Remote automated provisioning to a XenServer Hypervisor

I'm currently working on a project where I use Vagrant with Ansible provisioning to create local environments in VirtualBox. I'm currently working with a University and we have a XenServer Hypervisor (free edition). I can't access the hypervisor directly from my location, but I can ssh into a Ubuntu server on the same network and forward ports so I can connect to it with XenCenter:

ssh <remote machine> -L80:<xen-server>:80 -L443:<xen-server>:443 -L5900:<xenserver>:5900 -L59001...etc to 5910

The 59xx ports are because XenCenter puts VNC Consoles on those ports. (I'm actually using putty on Windows because I can't get OpenXenCenter/Linux to connect at all with this type of tunnel).
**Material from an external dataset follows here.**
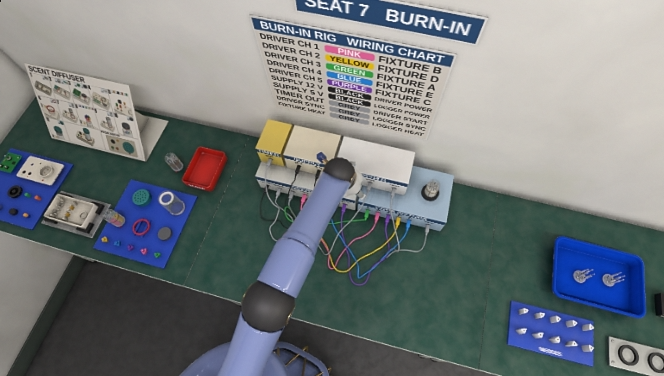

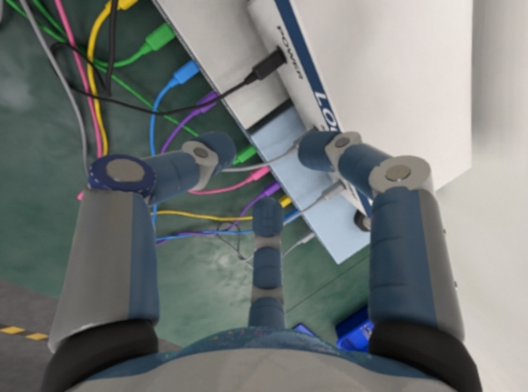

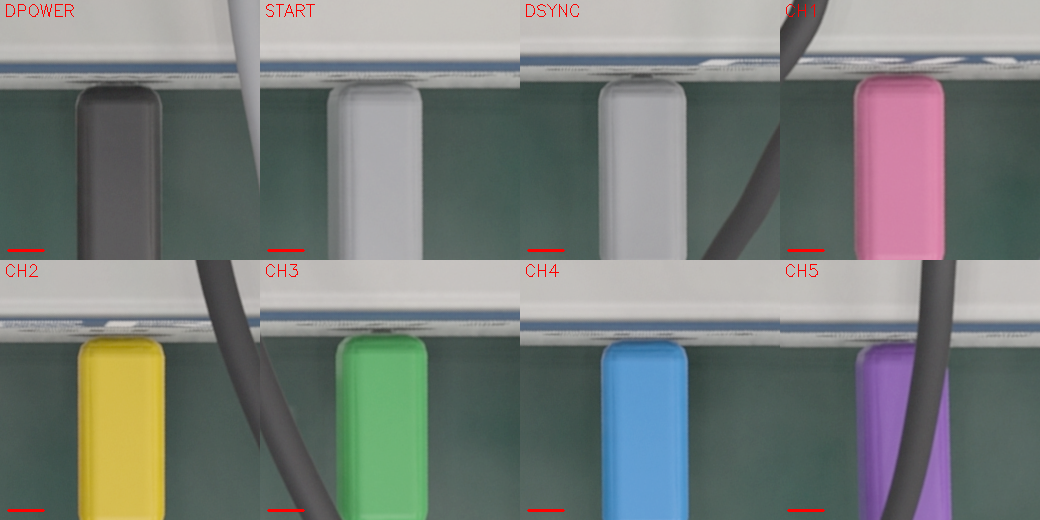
Citrix XenCenter connects fine and I can create a new VM, but I cannot get to the console, either via XenCenter or another VNC client.

If I could get the VNC console to work, I could create a base box and just copy it and re-provision the copies with different ansible playbooks as needed.

But I really don't care about being able to get a console so long as I could auto-provision the individual VMs. It'd be nice if I could point at the hypervisor with a client on another machine and script the creation of VMs with specific IP addresses. Vagrant doesn't support Xen as a provider. I've found some limited Xen support using libvirt, but even that seems to be more geared at Xen installed on a standard distribution like Ubuntu or OpenSUSE and not as the standalone Citrix Hypervisor. There is xen-tools, but that seems to also be geared on xen on a local linux distribution.

Is there anyway to remotely provision XenServer instances using either Vagrant or some other type of provisioning tool?


For the next guy looking into this:

The solution is to read the XenServer guest installation guide and use a search engine. ;)

First, there's a ansible playbook with nice documentation for setting up VMs in XenServer.

It's not a full vagrant provider and maybe not easy enough for beginners but it covers all the basics.